Но я выслушаю ее рассказ потом, заливаясь пьяными слезами: восемнадцать лет, восемнадцать месяцев вдовства из-за этой проклятой войны. И Рут станет танцевать с кем-то мне неизвестным, Зита с Маниньо, и я знаю, что мой брат содрогается, держа эту юную женщину в объятиях, что он хотел бы освободиться от нее и не может, потому что танцует со смертью.
— Эй, приятель, откуда вам знать, что это такое — подтвердить смерть погибшего под пыткой! Замолчите, прах вас дери! Лучше уж ешьте своего лангуста!..
Брат Зиты — прапорщик, парашютист и врач, или прапорщик, врач и парашютист, или парашютист, прапорщик и врач, или врач, прапорщик и парашютист; парашют изготовила фирма «Массу и компания» — вот что позорит мое звание врача, признается он, мертвецки пьяный в пять часов утра, но нас уже там не будет, и какой-нибудь водитель такси подберет его и отвезет в гостиницу, в клуб, домой или в военный госпиталь.
А пока мы в офицерском собрании, до полуночи не хватает каких-нибудь десяти-пятнадцати минут, его сестра в розовом платье, восемнадцать месяцев вдовства и тоска одинокой восемнадцатилетней женщины, и он окликает Маниньо:
— Послушай, приятель, подожди меня! Куда вы теперь направляетесь? Наверно, в муссек? Возьмите меня с собой!
«Наверно, в муссек?» Да, моя почти невестка, твой цвет кожи бросается в глаза даже пьяному!

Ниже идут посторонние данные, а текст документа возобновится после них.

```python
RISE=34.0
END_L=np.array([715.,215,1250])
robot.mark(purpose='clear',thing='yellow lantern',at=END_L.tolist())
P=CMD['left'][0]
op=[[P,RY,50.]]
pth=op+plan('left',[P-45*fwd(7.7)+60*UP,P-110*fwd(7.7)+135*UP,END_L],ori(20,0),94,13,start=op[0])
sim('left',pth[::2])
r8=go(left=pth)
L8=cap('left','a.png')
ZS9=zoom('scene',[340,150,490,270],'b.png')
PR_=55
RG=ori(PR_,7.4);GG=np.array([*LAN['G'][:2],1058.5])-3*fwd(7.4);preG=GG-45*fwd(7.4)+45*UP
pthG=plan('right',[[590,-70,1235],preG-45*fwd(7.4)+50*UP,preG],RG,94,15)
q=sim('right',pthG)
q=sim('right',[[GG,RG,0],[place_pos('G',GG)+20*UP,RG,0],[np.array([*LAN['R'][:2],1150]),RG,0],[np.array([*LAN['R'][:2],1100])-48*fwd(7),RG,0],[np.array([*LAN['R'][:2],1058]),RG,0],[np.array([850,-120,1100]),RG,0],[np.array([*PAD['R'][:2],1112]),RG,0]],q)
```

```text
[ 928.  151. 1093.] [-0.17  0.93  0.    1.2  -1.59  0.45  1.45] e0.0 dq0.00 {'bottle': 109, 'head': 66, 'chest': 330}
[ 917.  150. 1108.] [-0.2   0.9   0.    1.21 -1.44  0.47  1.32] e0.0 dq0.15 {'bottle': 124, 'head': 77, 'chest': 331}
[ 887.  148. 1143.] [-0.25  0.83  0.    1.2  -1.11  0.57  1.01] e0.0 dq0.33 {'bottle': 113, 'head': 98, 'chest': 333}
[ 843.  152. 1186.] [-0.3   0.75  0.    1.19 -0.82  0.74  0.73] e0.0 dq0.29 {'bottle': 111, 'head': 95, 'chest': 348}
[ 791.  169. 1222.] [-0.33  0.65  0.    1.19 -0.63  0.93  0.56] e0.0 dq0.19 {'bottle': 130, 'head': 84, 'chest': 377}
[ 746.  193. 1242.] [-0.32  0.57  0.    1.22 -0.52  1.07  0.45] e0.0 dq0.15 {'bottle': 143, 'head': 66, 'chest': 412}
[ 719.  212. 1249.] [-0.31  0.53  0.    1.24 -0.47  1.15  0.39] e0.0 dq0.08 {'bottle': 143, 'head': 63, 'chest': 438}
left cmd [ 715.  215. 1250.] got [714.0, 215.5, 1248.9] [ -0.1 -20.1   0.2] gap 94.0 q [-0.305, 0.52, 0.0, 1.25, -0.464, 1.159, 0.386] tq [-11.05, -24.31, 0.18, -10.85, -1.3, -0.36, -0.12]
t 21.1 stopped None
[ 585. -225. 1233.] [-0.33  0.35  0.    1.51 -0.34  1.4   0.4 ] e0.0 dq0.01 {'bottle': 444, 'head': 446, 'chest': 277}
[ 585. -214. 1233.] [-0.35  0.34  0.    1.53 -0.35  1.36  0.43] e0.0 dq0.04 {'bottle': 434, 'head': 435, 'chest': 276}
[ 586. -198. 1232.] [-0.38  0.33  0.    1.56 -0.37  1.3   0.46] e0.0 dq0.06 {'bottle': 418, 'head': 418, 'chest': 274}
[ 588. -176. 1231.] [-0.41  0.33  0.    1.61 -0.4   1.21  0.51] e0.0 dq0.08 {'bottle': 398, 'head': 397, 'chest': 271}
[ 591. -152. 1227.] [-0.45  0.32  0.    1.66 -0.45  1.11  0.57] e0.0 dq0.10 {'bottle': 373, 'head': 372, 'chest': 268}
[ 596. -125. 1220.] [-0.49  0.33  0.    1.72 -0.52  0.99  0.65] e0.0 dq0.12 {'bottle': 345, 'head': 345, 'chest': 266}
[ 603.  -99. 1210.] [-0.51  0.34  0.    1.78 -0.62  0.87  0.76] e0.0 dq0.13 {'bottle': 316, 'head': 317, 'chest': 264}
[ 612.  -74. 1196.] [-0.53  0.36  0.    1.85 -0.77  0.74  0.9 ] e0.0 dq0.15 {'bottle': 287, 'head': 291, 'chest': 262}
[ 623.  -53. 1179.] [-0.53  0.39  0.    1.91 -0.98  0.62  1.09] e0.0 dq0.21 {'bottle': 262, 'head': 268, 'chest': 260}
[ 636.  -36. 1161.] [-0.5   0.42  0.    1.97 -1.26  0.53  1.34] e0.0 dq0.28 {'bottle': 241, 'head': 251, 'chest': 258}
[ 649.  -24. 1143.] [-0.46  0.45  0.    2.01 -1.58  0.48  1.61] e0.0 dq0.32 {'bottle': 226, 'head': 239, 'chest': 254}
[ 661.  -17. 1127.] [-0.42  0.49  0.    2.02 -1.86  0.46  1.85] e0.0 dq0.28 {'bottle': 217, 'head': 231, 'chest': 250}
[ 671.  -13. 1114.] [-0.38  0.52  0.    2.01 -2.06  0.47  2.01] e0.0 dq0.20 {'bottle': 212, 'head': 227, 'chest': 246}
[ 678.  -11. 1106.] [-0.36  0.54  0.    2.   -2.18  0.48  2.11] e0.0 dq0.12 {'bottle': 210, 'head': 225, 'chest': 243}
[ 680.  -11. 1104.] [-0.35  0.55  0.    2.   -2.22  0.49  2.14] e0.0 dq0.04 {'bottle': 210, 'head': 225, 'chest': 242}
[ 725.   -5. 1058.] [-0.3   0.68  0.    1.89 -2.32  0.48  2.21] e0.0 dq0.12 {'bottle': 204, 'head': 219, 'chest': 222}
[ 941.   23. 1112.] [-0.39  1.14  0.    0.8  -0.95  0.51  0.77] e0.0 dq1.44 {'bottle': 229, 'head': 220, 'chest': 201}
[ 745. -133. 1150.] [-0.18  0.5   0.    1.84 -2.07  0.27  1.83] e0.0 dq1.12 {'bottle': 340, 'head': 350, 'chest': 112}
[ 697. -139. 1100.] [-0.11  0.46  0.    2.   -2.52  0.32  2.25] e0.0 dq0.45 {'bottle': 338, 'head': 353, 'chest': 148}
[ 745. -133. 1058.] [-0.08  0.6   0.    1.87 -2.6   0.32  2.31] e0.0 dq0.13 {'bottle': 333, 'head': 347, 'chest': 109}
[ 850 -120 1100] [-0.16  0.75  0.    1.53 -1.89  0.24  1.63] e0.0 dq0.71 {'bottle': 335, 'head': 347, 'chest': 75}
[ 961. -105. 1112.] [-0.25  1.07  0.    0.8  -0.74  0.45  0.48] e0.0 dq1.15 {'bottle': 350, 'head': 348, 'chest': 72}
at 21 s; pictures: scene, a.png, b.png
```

Он преследует нас по улочкам с аккуратно подстриженными газонами. Маниньо держит Рут под руку, я хочу повернуть назад и удрать, чтобы вернуть достоинство честному парню, давно уже погибшему в нем, и оставить его одного на ярмарке, где он вырядился в маскировочную форму поверх белого халата, нарушив клятву Гиппократа, а он плачет, как ребенок, прислонившись к железной калитке, которую безуспешно пытается открыть — я запер ее на засов.
— Впустите меня, впустите! Не оставляйте меня одного… Маниньо, ты ведь мировой парень!..
О полководец королевства с растрепанными светлыми волосами, до полуночи остается пять минут:
— Ладно, Жоан! Пошли с нами, дружище!..
Да ты все равно что Иисус Христос, мой брат, я вижу, как ты берешь его под руки, чтобы втащить в такси, но внезапно он падает на землю, в темноте лишь белеет его парадный мундир, а Маниньо с евангельской улыбкой архангела Гавриила, победившего дракона, поглаживает ушибленные суставы пальцев. И где это он научился такому боксерскому приему?